Que la cosa no sea percibida así se debe a que el gusto público no es uno solo. La llamada “industria cultural” trabaja en diversos niveles, y por lo que toca a la literatura todavía cabe distinguir entre distintas calidades de gusto. Aquella por la que abogan los suplementos literarios viene a ser, por decirlo brevemente, la correspondiente a “los lectores a los que les gusta que les guste leer”. A esa franja, la de sus lectores, pertenecen la inmensa mayoría de los reseñistas reclutados por los suplementos culturales. Y siendo así, ¿qué más se les puede pedir? Ellos tienen la conciencia muy tranquila, sabiendo que no hacen el juego a la vulgar cultura de masas. Fijémonos,  si no, cómo se ufanan de desdeñar los llamados best-sellers,  los géneros populares. A menos que se disfracen de otra cosa. O que los practiquen flamantes académicos. O que… La verdad es que todo está cada vez más confuso, así que, por si acaso…

Nada de corruptelas, de venalidad. ¿Mercenarios? Lo crea Lomana o no, a Ernesto Ayala-Dip, a Nadal Suau, a José María Pozuelo Yvancos les gustó, y mucho, La sombra que se va, de Antonio Muñoz Molina, no cabe dudar de eso. Sus comentarios no son deshonestos, no están dictados por intereses inconfesables sino por una muy sincera y conmovida apreciación de lector que, mira por dónde, comparte su juicio con miles de otros lectores iguales a ellos que también han leído ese libro, seguramente sin esperar a sus dictados, y que, en sus conversaciones, dirán de él cosas muy parecidas (quizás menos petulantes, no tan envueltas en pseudotecnicismos literarios, pero esencialmente idénticas).
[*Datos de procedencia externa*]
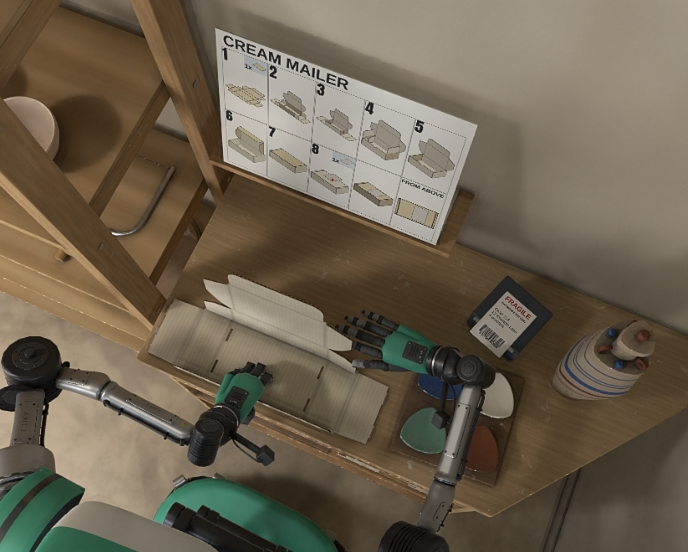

Mucho me temo, pues, que, pese a lo que dice Lomana, tendremos que resignarnos a tolerar este estado de cosas, porque no tiene visos de cambiar. No al menos en los suplementos literarios ni, como digo, en el marco de la cultura que comparten la mayoría de los lectores a los que están destinados, y a los cuales no sólo hubiera escandalizado, sino también ofendido el que, como pretende Lomana, las carencias de la novela de Muñoz Molina –que para ellos distan mucho de ser tales– hubieran sido sometidas “a un brutal escarnio público”.

Pero dónde se ha visto eso. ¿En un suplemento cultural? Muy pocas veces.  Y cada vez menos, que nadie se haga ilusiones.

Otra cosa es que los suplementos mismos tengan, me temo, sus días contados. Si dependieran de la industria que supuestamente los sostiene y soborna, hace ya mucho que hubieran desaparecido. Si sobreviven es porque lo que hacen lo hacen por sí mismos, con la mejor disposición y toda la convicción, como las viejas criadas de la casa. ¿Y a quién no le gusta que les rasquen la espalda? ¿Quién se pone a mirar la dentadura de un caballo regalado? No desde luego los editores. Ni por supuesto los grandes grupos de comunicación, a los que esos suplementos culturales, precisamente por su inocuidad, suelen importarles bastante menos, me temo, que a Lomana.